Nor does it often require you to race back from Singapore airport to a gentleman's club to rescue a “lost” partner.

However, Williams, who is married, argues that, jailing apart, “I can assure you that management and marriage are similar” for the intensity of the relationship, the way your lives are entwined 24 hours a day and for the co-dependency that develops.

That’s something confirmed by Andy Kelly, who managed both the Vines and Jet when they were the hottest bands in the world with attendant brutal schedules and competing demands, mental health issues and self-inflicted “lifestyle choices” and frequent apologies to hotels, airline staff and the occasional journalist.

"Well, you fall in love, ask someone to spend the rest of their life with you and then slowly discover each other’s worst traits over the years ... that’s band management, but not my own personal experience of marriage thankfully," says Kelly who is more prone to laugh than groan over the experiences he’s encountered.

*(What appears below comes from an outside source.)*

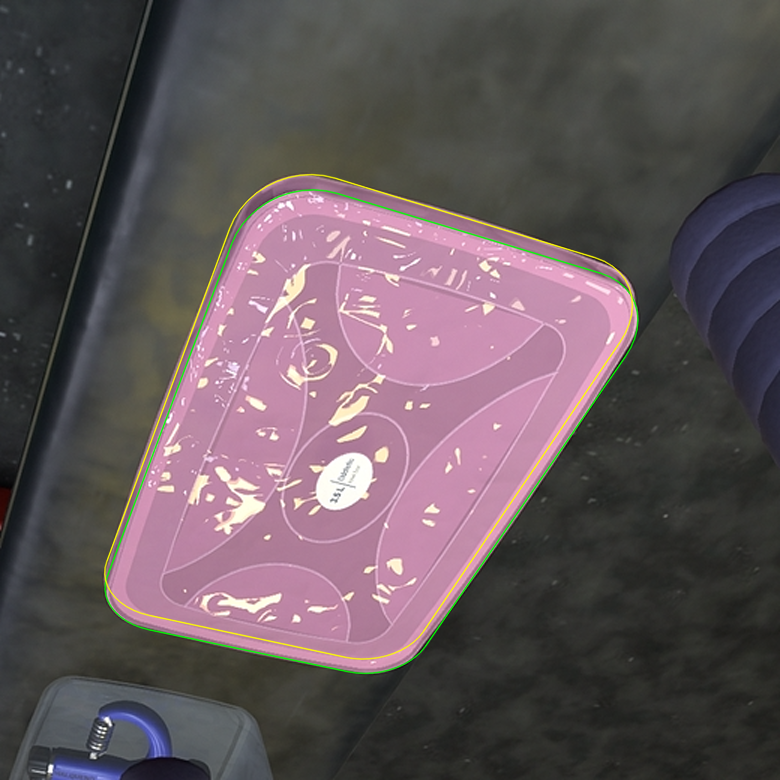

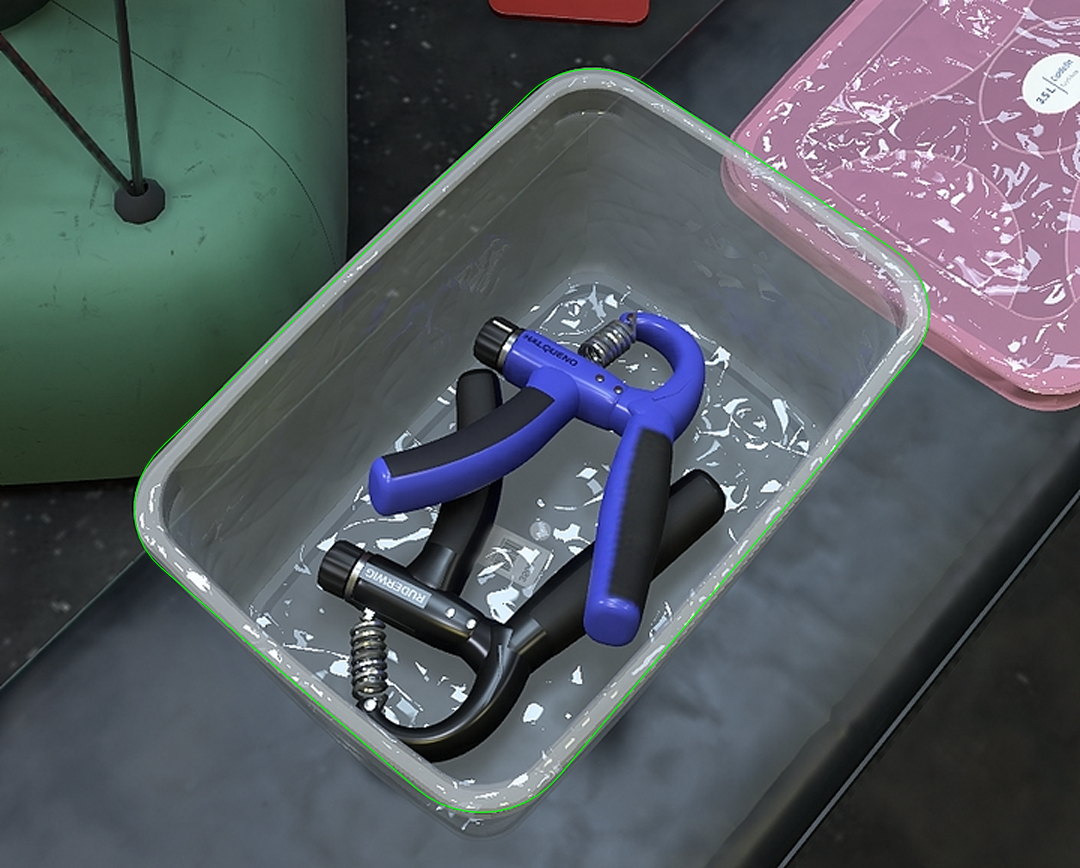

“I’d have to say that any issues of neediness or dependency can sometimes be traced back to the way management unwittingly set up some kind of learned dependence by doing absolutely everything apart from writing and performing.”

Actually, muses Kelly who is the father of a young daughter, maybe the relationship is more like parent and child. "You become so caught up in survival mode, that is to say, trying to keep one person in the band happy so the other people in the band don’t leave, so that you and the record label remain happy, and so hopefully the fans remain happy. It’s a very strange cycle to get caught up in, and not dissimilar to being an over-protective parent," he says.

"It comes from the right place, but it can definitely backfire."

Harvey, who has one errant member of Children Collide who has been known to go missing, sometimes for days at a time ("If you check on his Facebook there's a message on there recently ‘Heath, if you read this, please phone the office’. Seriously. I left it there a couple of days ago.") laughs that "I've got 11 kids".

"I don't have any of my own children, except a step-son, but there’s 11 ‘children’ that I look after," says Harvey, who actually is more likely to sing the praises of the maturity and responsibility of her charges, in particular Living End.

However, "you also become the gatekeeper in their lives” in and outside the business.

“It's not uncommon at all for a band member, or their wife or girlfriend, to call me to check if someone is available before they can make plans for them. ‘I don’t know if I can make these plans for our wedding anniversary, I better check with Rae first’. Which is kind of weird when you think about it."

So why do it? "For the stories," Kelly says, only half jokingly.

"Can I just add that I do still love managing bands? It’s not all apologies and rehab. There is also some music and fantastic people involved, as well, and sometimes especially, the ones who make management’s lives slightly more ‘exciting’ than they would prefer.

“In fact, generally always those ones."